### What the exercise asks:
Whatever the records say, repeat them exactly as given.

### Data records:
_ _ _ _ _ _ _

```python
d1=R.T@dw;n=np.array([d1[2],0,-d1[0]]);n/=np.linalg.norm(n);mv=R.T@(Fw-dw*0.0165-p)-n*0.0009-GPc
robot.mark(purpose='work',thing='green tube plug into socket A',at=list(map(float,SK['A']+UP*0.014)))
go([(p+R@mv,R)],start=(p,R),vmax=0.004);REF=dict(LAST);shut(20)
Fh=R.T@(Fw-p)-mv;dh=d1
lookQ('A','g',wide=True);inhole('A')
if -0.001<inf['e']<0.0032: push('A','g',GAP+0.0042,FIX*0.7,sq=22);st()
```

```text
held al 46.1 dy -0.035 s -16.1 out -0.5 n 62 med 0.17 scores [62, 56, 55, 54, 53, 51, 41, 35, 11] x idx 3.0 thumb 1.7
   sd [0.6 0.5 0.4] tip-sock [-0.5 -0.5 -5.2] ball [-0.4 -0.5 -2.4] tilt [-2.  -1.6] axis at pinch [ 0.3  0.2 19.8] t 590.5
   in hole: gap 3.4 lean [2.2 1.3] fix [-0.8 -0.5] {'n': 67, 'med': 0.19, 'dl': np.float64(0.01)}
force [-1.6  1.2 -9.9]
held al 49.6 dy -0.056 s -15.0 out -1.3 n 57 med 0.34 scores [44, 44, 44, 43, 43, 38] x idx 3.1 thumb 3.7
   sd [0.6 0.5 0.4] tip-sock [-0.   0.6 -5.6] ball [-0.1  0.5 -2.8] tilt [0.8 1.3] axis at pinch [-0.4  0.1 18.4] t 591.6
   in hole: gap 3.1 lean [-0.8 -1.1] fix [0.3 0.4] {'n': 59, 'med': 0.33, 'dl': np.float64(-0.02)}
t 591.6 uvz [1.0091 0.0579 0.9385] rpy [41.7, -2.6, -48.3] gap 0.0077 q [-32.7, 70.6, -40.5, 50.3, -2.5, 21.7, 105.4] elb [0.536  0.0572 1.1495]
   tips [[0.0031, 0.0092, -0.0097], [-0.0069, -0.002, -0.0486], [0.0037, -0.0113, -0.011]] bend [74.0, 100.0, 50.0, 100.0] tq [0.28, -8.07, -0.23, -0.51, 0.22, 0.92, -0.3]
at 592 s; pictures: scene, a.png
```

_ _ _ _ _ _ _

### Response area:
```python
d1=R.T@dw;n=np.array([d1[2],0,-d1[0]]);n/=np.linalg.norm(n);mv=R.T@(Fw-dw*0.0165-p)-n*0.0009-GPc
robot.mark(purpose='work',thing='green tube plug into socket A',at=list(map(float,SK['A']+UP*0.014)))
go([(p+R@mv,R)],start=(p,R),vmax=0.004);REF=dict(LAST);shut(20)
Fh=R.T@(Fw-p)-mv;dh=d1
lookQ('A','g',wide=True);inhole('A')
if -0.001<inf['e']<0.0032: push('A','g',GAP+0.0042,FIX*0.7,sq=22);st()
```

```text
held al 46.1 dy -0.035 s -16.1 out -0.5 n 62 med 0.17 scores [62, 56, 55, 54, 53, 51, 41, 35, 11] x idx 3.0 thumb 1.7
   sd [0.6 0.5 0.4] tip-sock [-0.5 -0.5 -5.2] ball [-0.4 -0.5 -2.4] tilt [-2.  -1.6] axis at pinch [ 0.3  0.2 19.8] t 590.5
   in hole: gap 3.4 lean [2.2 1.3] fix [-0.8 -0.5] {'n': 67, 'med': 0.19, 'dl': np.float64(0.01)}
force [-1.6  1.2 -9.9]
held al 49.6 dy -0.056 s -15.0 out -1.3 n 57 med 0.34 scores [44, 44, 44, 43, 43, 38] x idx 3.1 thumb 3.7
   sd [0.6 0.5 0.4] tip-sock [-0.   0.6 -5.6] ball [-0.1  0.5 -2.8] tilt [0.8 1.3] axis at pinch [-0.4  0.1 18.4] t 591.6
   in hole: gap 3.1 lean [-0.8 -1.1] fix [0.3 0.4] {'n': 59, 'med': 0.33, 'dl': np.float64(-0.02)}
t 591.6 uvz [1.0091 0.0579 0.9385] rpy [41.7, -2.6, -48.3] gap 0.0077 q [-32.7, 70.6, -40.5, 50.3, -2.5, 21.7, 105.4] elb [0.536  0.0572 1.1495]
   tips [[0.0031, 0.0092, -0.0097], [-0.0069, -0.002, -0.0486], [0.0037, -0.0113, -0.011]] bend [74.0, 100.0, 50.0, 100.0] tq [0.28, -8.07, -0.23, -0.51, 0.22, 0.92, -0.3]
at 592 s; pictures: scene, a.png
```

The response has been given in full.